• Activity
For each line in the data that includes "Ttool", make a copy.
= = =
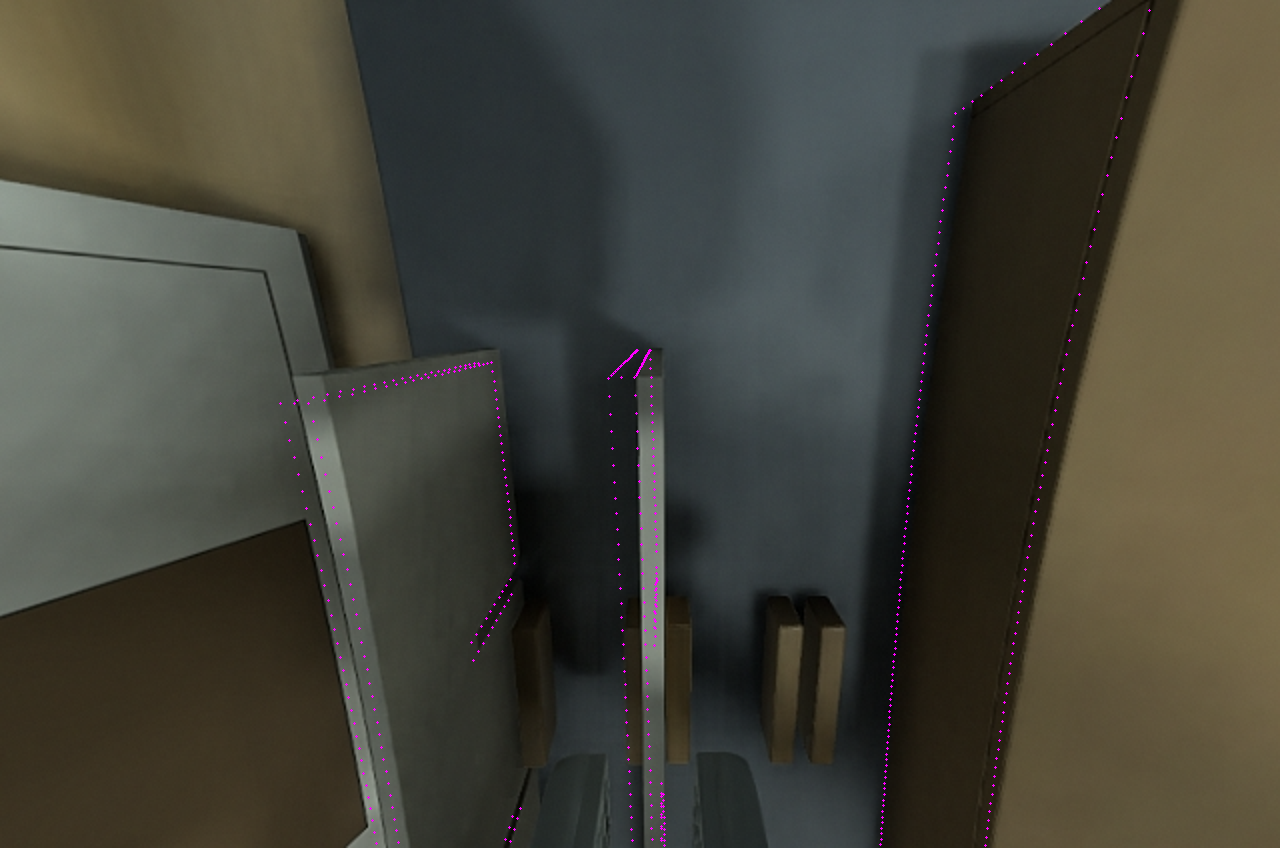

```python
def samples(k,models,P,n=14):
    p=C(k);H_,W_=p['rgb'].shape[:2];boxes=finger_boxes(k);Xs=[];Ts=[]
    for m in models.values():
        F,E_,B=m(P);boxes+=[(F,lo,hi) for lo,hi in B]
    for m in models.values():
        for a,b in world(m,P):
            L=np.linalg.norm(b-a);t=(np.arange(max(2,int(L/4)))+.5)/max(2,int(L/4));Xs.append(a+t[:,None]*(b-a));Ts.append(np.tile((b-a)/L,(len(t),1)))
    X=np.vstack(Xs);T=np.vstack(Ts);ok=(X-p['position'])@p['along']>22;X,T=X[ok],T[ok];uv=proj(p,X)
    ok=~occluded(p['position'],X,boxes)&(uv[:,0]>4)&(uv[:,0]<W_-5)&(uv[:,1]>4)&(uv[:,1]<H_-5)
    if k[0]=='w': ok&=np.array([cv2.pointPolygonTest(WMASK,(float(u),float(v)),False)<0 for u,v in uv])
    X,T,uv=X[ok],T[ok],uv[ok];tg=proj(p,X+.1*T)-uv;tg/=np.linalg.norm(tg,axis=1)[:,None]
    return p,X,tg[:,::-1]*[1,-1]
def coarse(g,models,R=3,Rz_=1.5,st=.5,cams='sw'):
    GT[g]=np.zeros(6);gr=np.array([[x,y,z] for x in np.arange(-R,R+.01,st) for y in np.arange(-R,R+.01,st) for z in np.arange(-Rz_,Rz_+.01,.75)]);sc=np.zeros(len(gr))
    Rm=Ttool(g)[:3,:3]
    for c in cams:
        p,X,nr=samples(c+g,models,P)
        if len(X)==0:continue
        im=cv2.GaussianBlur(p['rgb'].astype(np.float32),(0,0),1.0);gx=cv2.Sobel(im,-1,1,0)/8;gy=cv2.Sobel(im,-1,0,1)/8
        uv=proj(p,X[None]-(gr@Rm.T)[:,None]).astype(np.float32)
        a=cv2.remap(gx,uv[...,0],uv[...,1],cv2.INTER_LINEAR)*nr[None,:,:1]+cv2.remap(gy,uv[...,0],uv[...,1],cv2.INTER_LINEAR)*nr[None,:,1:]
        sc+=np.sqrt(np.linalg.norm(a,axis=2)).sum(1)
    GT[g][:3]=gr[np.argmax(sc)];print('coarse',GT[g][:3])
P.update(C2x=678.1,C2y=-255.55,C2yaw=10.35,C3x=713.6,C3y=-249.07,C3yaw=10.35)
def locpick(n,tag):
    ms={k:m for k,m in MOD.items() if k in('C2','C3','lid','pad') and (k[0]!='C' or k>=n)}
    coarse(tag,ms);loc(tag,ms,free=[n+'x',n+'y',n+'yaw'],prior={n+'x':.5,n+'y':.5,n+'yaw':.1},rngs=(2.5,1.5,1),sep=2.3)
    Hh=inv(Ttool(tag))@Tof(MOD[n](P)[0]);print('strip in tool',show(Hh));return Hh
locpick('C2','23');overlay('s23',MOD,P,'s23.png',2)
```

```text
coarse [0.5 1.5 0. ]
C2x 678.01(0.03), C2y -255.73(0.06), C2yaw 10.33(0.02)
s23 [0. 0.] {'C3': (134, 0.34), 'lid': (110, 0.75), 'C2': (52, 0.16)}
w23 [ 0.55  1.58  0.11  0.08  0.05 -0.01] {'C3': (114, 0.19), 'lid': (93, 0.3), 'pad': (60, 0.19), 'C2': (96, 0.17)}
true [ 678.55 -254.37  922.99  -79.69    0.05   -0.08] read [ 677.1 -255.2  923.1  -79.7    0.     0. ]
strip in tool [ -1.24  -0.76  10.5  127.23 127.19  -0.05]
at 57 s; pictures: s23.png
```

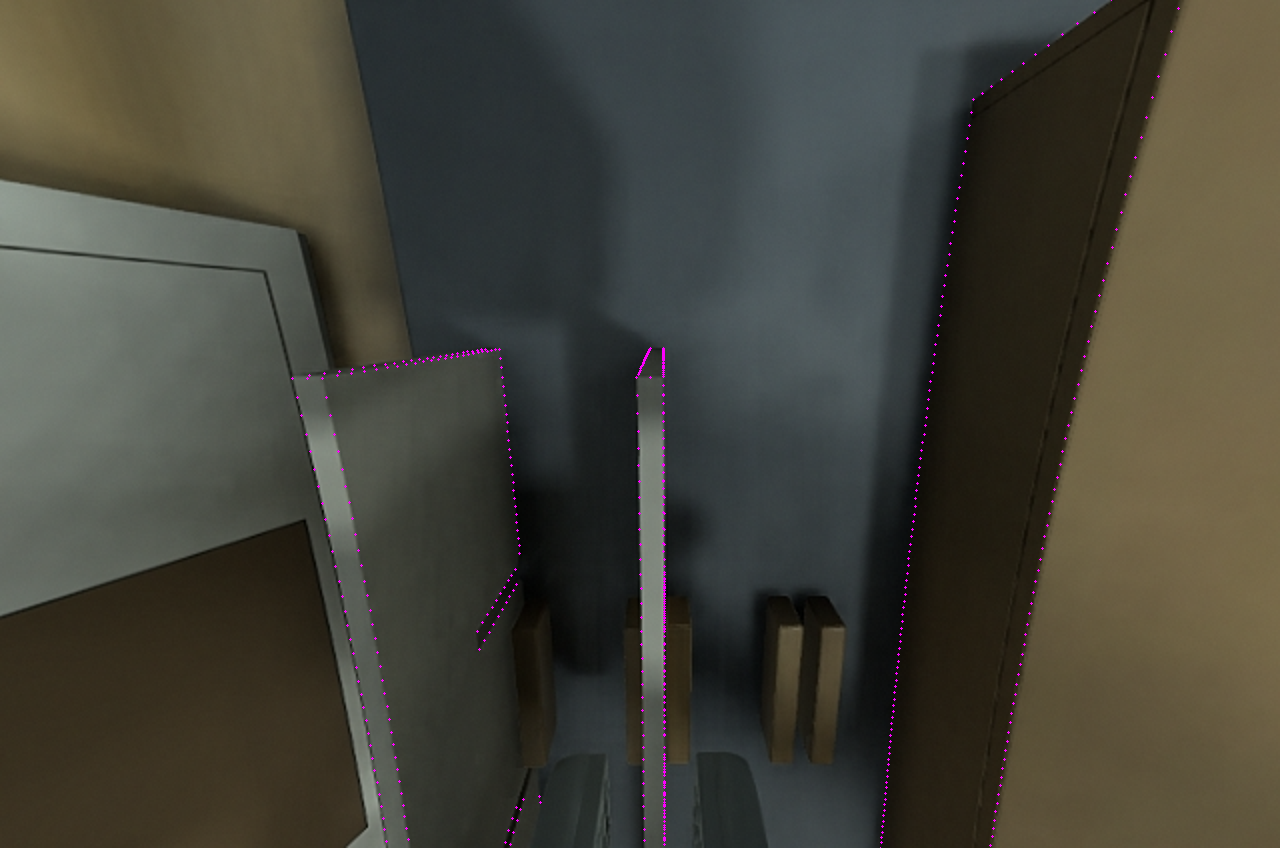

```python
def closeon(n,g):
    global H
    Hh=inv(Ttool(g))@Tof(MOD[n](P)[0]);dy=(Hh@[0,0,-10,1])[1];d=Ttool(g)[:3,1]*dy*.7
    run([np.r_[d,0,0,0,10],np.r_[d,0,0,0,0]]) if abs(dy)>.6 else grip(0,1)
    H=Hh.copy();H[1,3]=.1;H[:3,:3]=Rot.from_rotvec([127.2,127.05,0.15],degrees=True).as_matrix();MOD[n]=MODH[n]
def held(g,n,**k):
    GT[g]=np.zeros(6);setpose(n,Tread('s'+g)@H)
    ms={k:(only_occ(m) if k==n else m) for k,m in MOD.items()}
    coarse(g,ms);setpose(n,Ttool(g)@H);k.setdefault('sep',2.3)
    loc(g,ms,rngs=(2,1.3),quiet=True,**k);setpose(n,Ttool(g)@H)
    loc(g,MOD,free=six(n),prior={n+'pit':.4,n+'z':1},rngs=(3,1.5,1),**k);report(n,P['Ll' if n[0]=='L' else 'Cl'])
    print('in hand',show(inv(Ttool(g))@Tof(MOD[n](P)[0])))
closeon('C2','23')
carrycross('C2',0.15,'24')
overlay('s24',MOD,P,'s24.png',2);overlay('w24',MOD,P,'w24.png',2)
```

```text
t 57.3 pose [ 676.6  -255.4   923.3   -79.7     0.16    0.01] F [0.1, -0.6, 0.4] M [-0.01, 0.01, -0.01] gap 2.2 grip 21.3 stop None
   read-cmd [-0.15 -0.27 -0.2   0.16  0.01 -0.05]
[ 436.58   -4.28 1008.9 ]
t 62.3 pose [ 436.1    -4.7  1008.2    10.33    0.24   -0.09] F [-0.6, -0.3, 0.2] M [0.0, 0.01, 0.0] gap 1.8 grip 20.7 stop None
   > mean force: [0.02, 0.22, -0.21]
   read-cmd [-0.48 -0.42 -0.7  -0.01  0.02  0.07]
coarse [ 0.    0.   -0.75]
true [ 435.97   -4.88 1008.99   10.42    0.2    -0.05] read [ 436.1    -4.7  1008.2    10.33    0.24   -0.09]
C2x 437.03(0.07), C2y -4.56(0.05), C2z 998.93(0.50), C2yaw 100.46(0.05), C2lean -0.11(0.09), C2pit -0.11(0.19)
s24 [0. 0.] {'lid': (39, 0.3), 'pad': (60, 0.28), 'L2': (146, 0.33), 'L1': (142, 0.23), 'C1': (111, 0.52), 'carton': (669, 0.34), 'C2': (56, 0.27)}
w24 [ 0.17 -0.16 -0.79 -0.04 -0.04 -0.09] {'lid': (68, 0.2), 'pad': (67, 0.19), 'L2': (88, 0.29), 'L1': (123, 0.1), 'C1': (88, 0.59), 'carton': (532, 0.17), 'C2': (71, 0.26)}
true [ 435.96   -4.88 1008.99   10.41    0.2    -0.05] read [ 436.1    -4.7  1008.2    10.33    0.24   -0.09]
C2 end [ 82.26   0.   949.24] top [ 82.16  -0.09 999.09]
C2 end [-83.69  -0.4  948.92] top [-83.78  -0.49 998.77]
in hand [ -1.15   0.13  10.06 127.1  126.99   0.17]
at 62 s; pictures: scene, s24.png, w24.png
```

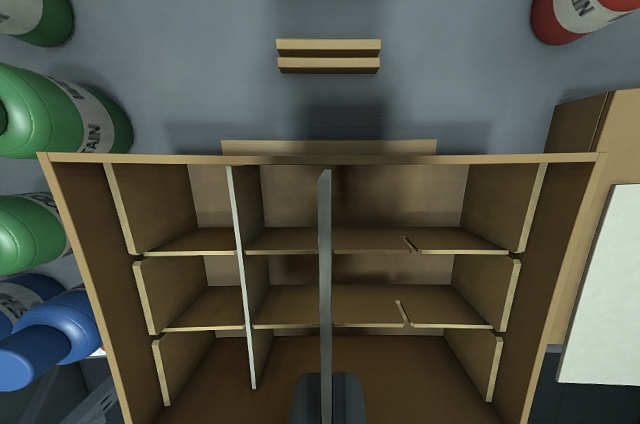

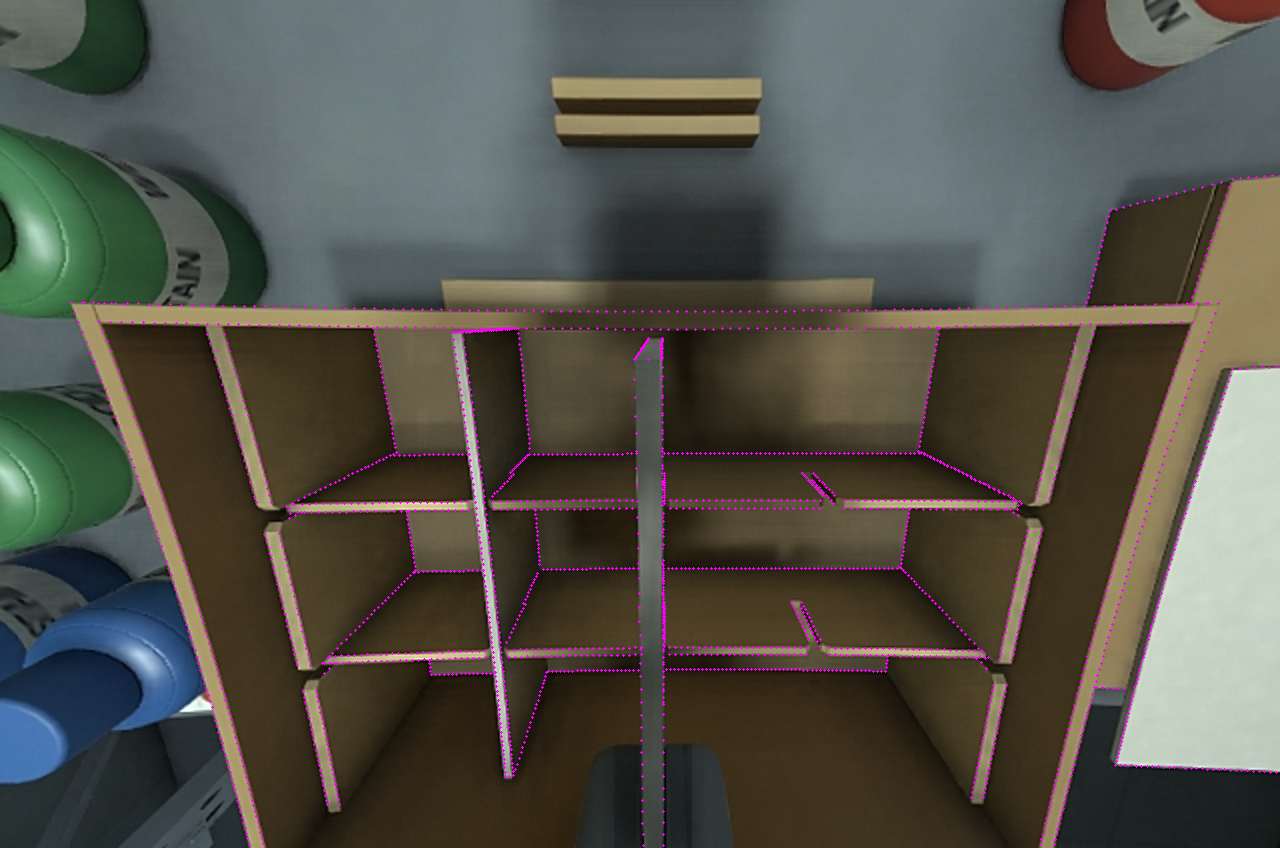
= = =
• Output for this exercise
    Rm=Ttool(g)[:3,:3]
    Hh=inv(Ttool(tag))@Tof(MOD[n](P)[0]);print('strip in tool',show(Hh));return Hh
    Hh=inv(Ttool(g))@Tof(MOD[n](P)[0]);dy=(Hh@[0,0,-10,1])[1];d=Ttool(g)[:3,1]*dy*.7
    coarse(g,ms);setpose(n,Ttool(g)@H);k.setdefault('sep',2.3)
    loc(g,ms,rngs=(2,1.3),quiet=True,**k);setpose(n,Ttool(g)@H)
    print('in hand',show(inv(Ttool(g))@Tof(MOD[n](P)[0])))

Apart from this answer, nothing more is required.